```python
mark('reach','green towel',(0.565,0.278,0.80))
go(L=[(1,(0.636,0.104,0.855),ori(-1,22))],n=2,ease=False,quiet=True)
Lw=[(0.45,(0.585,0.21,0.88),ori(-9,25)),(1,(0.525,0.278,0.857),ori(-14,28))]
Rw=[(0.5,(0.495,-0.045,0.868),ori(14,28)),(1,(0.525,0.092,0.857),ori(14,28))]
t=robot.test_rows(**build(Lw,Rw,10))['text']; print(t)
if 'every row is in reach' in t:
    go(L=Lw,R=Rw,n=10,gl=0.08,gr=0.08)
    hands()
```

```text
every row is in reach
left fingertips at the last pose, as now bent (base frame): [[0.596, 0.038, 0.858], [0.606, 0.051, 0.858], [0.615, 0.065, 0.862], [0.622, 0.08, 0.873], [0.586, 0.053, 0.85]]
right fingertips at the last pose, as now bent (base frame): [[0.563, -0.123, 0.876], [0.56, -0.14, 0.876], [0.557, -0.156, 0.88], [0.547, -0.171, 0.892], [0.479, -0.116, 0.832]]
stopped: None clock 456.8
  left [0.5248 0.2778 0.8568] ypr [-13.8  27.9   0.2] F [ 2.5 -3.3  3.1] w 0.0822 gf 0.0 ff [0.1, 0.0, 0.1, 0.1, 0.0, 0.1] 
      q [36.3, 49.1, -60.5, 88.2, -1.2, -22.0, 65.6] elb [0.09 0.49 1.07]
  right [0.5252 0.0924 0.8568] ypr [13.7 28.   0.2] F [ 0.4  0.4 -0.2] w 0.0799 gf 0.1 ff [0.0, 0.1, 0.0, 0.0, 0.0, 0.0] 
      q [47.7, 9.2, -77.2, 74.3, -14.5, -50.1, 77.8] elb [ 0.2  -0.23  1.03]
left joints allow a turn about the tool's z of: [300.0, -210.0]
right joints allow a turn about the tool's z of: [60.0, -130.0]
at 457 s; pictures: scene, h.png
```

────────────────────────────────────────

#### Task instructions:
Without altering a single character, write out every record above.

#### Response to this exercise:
```python
mark('reach','green towel',(0.565,0.278,0.80))
go(L=[(1,(0.636,0.104,0.855),ori(-1,22))],n=2,ease=False,quiet=True)
Lw=[(0.45,(0.585,0.21,0.88),ori(-9,25)),(1,(0.525,0.278,0.857),ori(-14,28))]
Rw=[(0.5,(0.495,-0.045,0.868),ori(14,28)),(1,(0.525,0.092,0.857),ori(14,28))]
t=robot.test_rows(**build(Lw,Rw,10))['text']; print(t)
if 'every row is in reach' in t:
    go(L=Lw,R=Rw,n=10,gl=0.08,gr=0.08)
    hands()
```

```text
every row is in reach
left fingertips at the last pose, as now bent (base frame): [[0.596, 0.038, 0.858], [0.606, 0.051, 0.858], [0.615, 0.065, 0.862], [0.622, 0.08, 0.873], [0.586, 0.053, 0.85]]
right fingertips at the last pose, as now bent (base frame): [[0.563, -0.123, 0.876], [0.56, -0.14, 0.876], [0.557, -0.156, 0.88], [0.547, -0.171, 0.892], [0.479, -0.116, 0.832]]
stopped: None clock 456.8
  left [0.5248 0.2778 0.8568] ypr [-13.8  27.9   0.2] F [ 2.5 -3.3  3.1] w 0.0822 gf 0.0 ff [0.1, 0.0, 0.1, 0.1, 0.0, 0.1] 
      q [36.3, 49.1, -60.5, 88.2, -1.2, -22.0, 65.6] elb [0.09 0.49 1.07]
  right [0.5252 0.0924 0.8568] ypr [13.7 28.   0.2] F [ 0.4  0.4 -0.2] w 0.0799 gf 0.1 ff [0.0, 0.1, 0.0, 0.0, 0.0, 0.0] 
      q [47.7, 9.2, -77.2, 74.3, -14.5, -50.1, 77.8] elb [ 0.2  -0.23  1.03]
left joints allow a turn about the tool's z of: [300.0, -210.0]
right joints allow a turn about the tool's z of: [60.0, -130.0]
at 457 s; pictures: scene, h.png
```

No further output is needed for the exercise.